The LCBO must have made enough of a dent in The Beer Store’s market to make them rethink their policy of having stores that sort of make you feel as though you’re waiting in the passport office (Passport to flavour country, amirite?!?!).
So you’ve got The Beer Boutique.
It’s a large box store with walls filled with cold beer. There are large concave shelves to show off a number of the products. There’s a large oak table as the room’s centerpiece, which is lit by hanging piping in which sections are replaced by fluorescent tubes. The floors are sort of a diagonal wooden parquet and the walls are brick faced. It comes in at 2700 square feet. They’ve chosen basic black for most of the accent pieces and those sections are periodically interspersed by monitors showing information about beer. It’s nice.
It reminded me of a Couche-Tard (Mac’s Milk) that I had been in in Outremont last week and I said as much during the event. I mean, it was a particularly nice Mac’s Milk. What I essentially mean by that is not that it’s low rent. The thing is that it’s obviously a scalable, reproducible design. You could work with the design in that store and send it just about anywhere. It would play equally well in Ottawa or London or Kingston.
The people I was talking to (some pretty high ranking Molson and Labatt guys and one Beer Store employee whose name I didn’t catch, but who reminded me of the Spiderman villain The Kingpin, mostly because of the baldness and pretty darn swanky suit and silk pocket square) seemed a little crestfallen that I thought that. But that’s surely the point of the thing, isn’t it? You want it to be repeatable. They seemed to be under the impression that they had created something unique and interesting, when in reality, that’s not what you want.
Look, if you’re in a Bed, Bath and Beyond, you know it. There’s branding everywhere. Usually, the layouts are similar to the point where you can find a terrycloth robe, a rattan hamper and a Shake Weight blindfolded. It’s a measure of corporate branding. It’s the bare minimum for a successful chain.
It’s just that these guys are new at this, so my comments may have seemed unnecessarily churlish, when in reality, I’m simply thinking ahead.

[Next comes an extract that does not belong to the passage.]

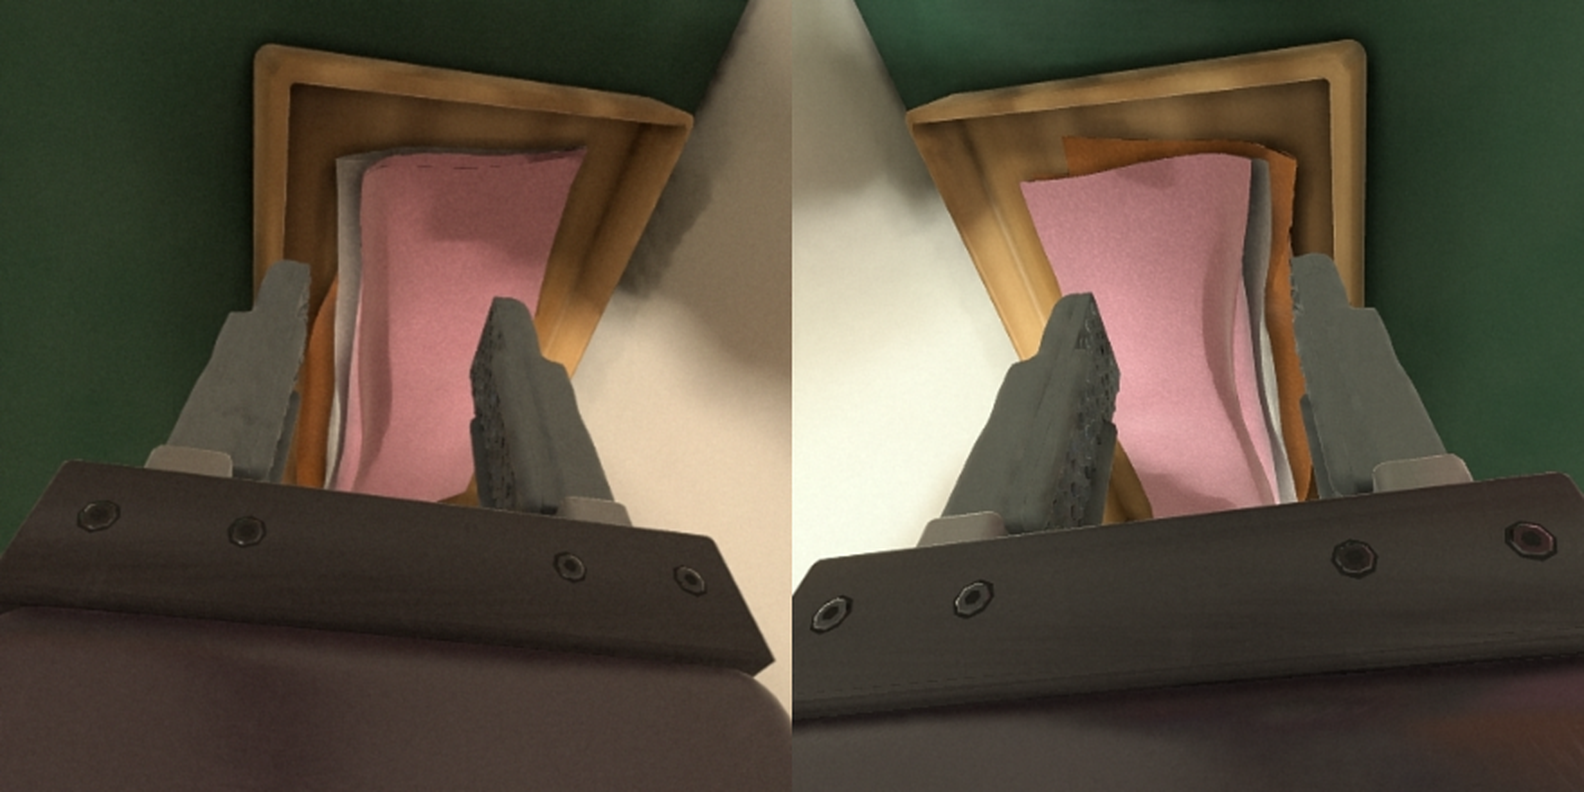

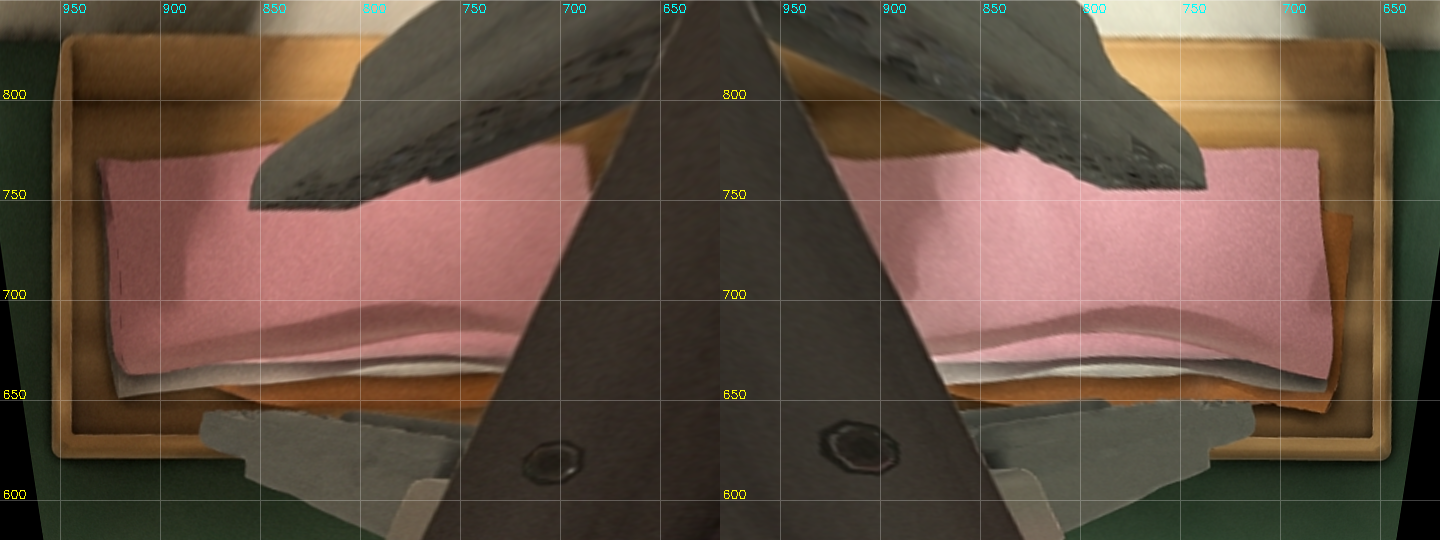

The thing that surprises me about it is the pervasive impression that I got that the store was an experiment. “We’ll see how it does,” said The Kingpin. I wondered if it would work with the Liberty Village demographic, being as how it’s a mix of young professionals and some people of artistic temperament. No one can really say. It seems like hip young people might be a hard market to sway. I wonder if they’ve done that on purpose to try it out in an area with a difficult population to project. That would be a good idea. They might surpass their expectations in other markets based on that data.
Understand, though, it is pretty much a window dressing. The products are the same. The policies are the same. The new design throws the size of the craft beer section into pretty sharp relief. It’s half the size (maybe two thirds the size) of the buck-a-beer wall. It showcases just about every brand they have. I had no idea until yesterday that we had Keystone Light in Canada. I could have lived without that knowledge.
On balance, it’s a nice store, but I don’t understand the timidity. They shouldn’t call it The Beer Boutique. The concept is a fallacy, since the concept includes no additional boutique products. It’s just a nicer store. What they should do is invest in renovating all of The Beer Stores to make them like this. Sure, the initial outlay would be some gargantuan sum of money, but it might make people want to shop there. It worked for their competition.